Artikel16.04.2012 / 07:59

Natur mal anders. Einsam.

OliviaDies ist ein Artikel von Olivia Michalski. Sie macht nächstes Jahr Abitur und fotografiert in ihrer Freizeit, wobei sie Naturfotografie bevorzugt. Man kann ihre fotografischen Arbeiten auf Facebook, deviantART und 500px anschauen.

Wenn man diesen Titel liest, denkt manch einer vielleicht: „Was ist das denn für eine Aussage?“ Aber ja, es stimmt. Natur kann auch einsam sein. Fragil, mit einer Prise Gefühle des Fotografen.

Besonders schwer hört es sich nicht an: Man sucht ein Objekt, legt es sich zurecht und macht – klick – ein Foto. Ganz ehrlich: Kompliziert ist es nicht, „Modelle“ zu finden – anders als in der Portraitfotografie. Kamera eingepackt, Objektive noch einmal kontrolliert, Jacke an und raus für einen Spaziergang.

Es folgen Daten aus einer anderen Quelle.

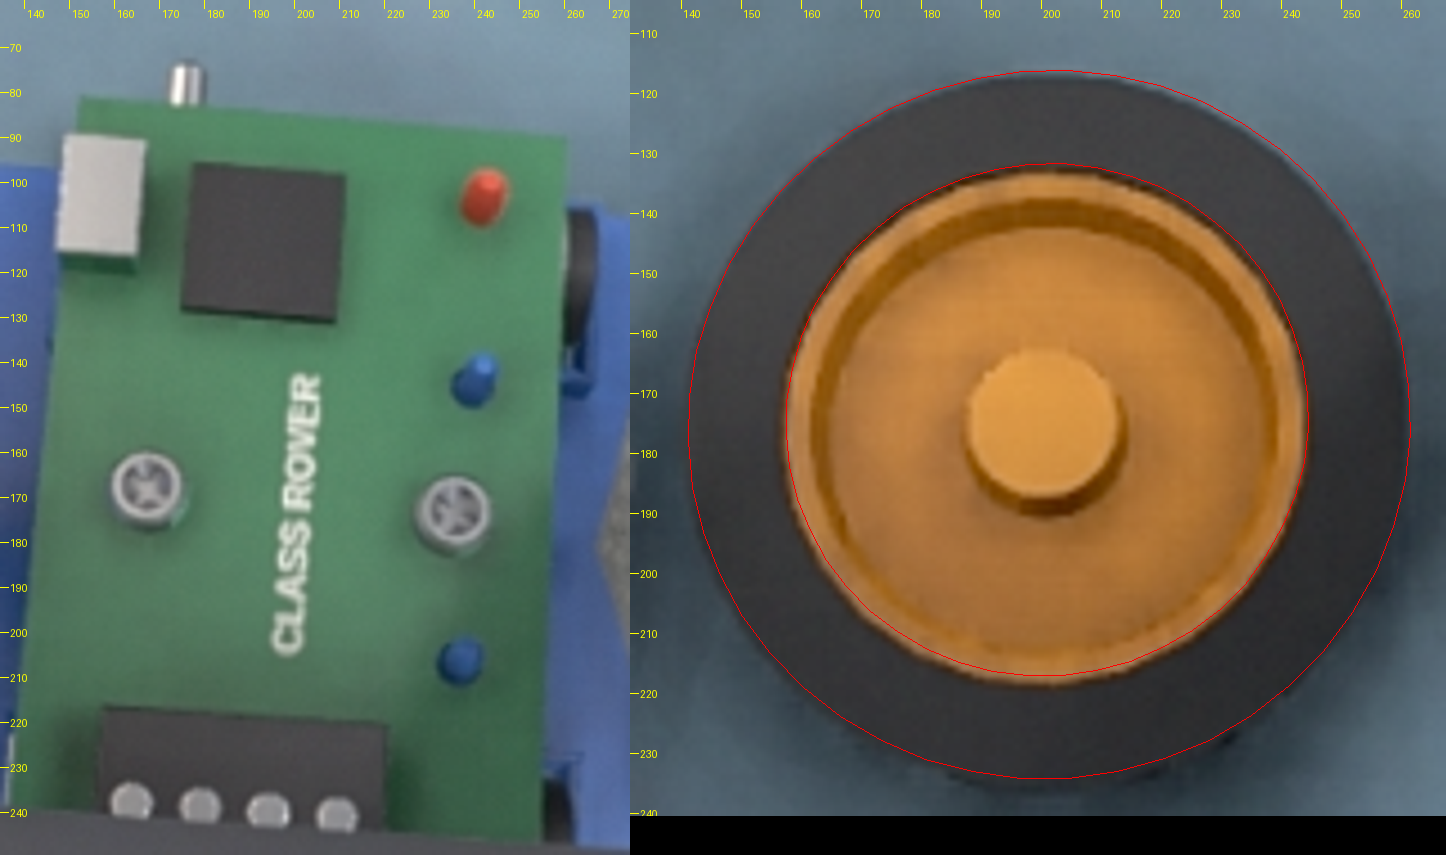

Natur mal anders: Einsam 2

Besonders im Winter wird es einem erleichtert, Aufnahmen wie die obige zu machen. Denn genau zu der Jahreszeit, in der die meisten Menschen zuhause in eine Decke eingepackt Tee trinken, gehe ich raus in die Kälte – mit ein bisschen Musik und Handschuhen ist mir sogar Schnee egal – und suche meine Foto-Objekte. Und das läuft eher spontan ab: Ich habe so meine Stellen, an denen ich gerne fotografiere, weil das Licht oft passt und den Bildern eine bestimmte Stimmung verleiht.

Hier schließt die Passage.